Дело принимало серьезный оборот. Олаф, гордо расправив грудь, ткнул пальцем в незнакомца.
- Гарм смердящий, знай же, что ты одной ногой уже ступил в хель, и даже лживый Локи, подаривший тебе ядовитый язык и пустую голову, не поможет. Это говорю тебе я Олаф Торкланд, уничтожающий всех на своем пути. Я выверну твои руки и ноги, потом заставлю тебя объяснить мне что такое обезьяна, и, если это окажется чем-то очень плохим, я собственноручно вырву твой язык!
- Что ты раскудахтался, как Гулдингамби,- в очередной раз сдерзил чужак.Я - конунг данов Хэймлет, владыка всего Северного моря, и, клянусь последним оком Одноглазого, я первый раз слышу о каком-то Олафе Торкланде. Но я прощаю твою дерзость, сдавай назад и дай мне дорогу.
- Сам дашь мне дорогу! - коротко крикнул Олаф и нехотя стал натягивать рваную кольчугу.
- Знай, мужик,- не унимался Хэймлет,- если есть у тебя подружка, отправь голубя, пусть готовит тризну.- Он повернулся спиной и удалился к центру драккара.
Обе команды спокойно готовились к свалке, натягивали тяжелые кольчуги, гулко звеня кольцами, прилаживали на голову помятые конические шлемы, кто, конечно, не потерял своего за это лето, полное битв и приключений.
Даны, видимо, быстрее изготовились к бою. Их драккар первым ударил веслами по темным водам пролива, но урманы были готовы драться даже нагишом. Они дружно повскакивали с лавок и, забравши весла на корабль, выстроились вдоль борта, поджидая противника.

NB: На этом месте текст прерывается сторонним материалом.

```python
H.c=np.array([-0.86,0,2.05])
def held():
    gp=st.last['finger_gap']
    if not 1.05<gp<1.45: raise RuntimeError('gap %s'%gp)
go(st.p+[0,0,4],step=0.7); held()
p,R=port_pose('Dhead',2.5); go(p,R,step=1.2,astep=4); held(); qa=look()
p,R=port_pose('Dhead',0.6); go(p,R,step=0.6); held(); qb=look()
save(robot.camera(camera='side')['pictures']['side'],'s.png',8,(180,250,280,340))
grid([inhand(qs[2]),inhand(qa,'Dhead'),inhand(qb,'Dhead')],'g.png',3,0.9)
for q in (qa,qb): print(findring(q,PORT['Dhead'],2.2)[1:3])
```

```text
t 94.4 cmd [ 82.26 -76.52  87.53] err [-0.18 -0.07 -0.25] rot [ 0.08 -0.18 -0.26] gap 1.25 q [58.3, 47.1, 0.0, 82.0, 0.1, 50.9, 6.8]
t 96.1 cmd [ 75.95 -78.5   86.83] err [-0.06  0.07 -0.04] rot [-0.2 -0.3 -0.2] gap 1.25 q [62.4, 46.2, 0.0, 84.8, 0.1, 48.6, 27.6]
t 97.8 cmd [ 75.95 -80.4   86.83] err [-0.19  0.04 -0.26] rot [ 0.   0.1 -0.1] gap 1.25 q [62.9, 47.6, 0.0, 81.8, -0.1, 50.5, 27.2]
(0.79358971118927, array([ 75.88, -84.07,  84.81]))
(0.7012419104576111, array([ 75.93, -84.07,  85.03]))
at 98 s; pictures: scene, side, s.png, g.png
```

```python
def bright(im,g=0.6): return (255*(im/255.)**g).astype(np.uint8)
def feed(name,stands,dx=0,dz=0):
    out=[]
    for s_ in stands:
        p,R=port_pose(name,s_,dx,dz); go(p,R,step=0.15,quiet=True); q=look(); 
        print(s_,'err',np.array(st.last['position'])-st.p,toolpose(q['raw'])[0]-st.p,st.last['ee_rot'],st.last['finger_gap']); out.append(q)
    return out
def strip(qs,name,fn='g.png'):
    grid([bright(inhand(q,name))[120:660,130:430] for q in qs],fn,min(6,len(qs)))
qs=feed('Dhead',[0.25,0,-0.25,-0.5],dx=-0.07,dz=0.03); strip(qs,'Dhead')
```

Воины на чужом драккаре в три сильных гребка разогнали свой корабль и тоже вытащили весла с левого борта, дабы не сломать о корпус вражеского судна. Заходя справа от "Йормунганда", они оставляли за собой некую свободу маневра: там до скал было дальше, и, если удастся расцепиться, гребя одним бортом, можно было выйти из боя и сделать разворот.
Бум, бум, бум - раздался глухой, но громкий звук. Хирдманы с каменными лицами, стоя плечом к плечу, в такт движению били плоской частью мечей по своим щитам. Как гром божественного Мьелльнира, гремели их удары.
Ветер подымал звук к вершинам скал, призывая гордых валькирий из Светлого Асгарда слететься к месту кровавого пира.
Еще миг, и две скалящиеся пасти встретились, драккары черкнули борт о борт и, оттолкнувшись друг от друга, начали расходиться. Первые неопасные удары мечей опустились на щиты противников. Из-за спин щитовиков вылетели крюки и багры и стянули расходящиеся было корабли. Глухие удары железа о дерево и звон от ударов металла об металл заполнили пространство.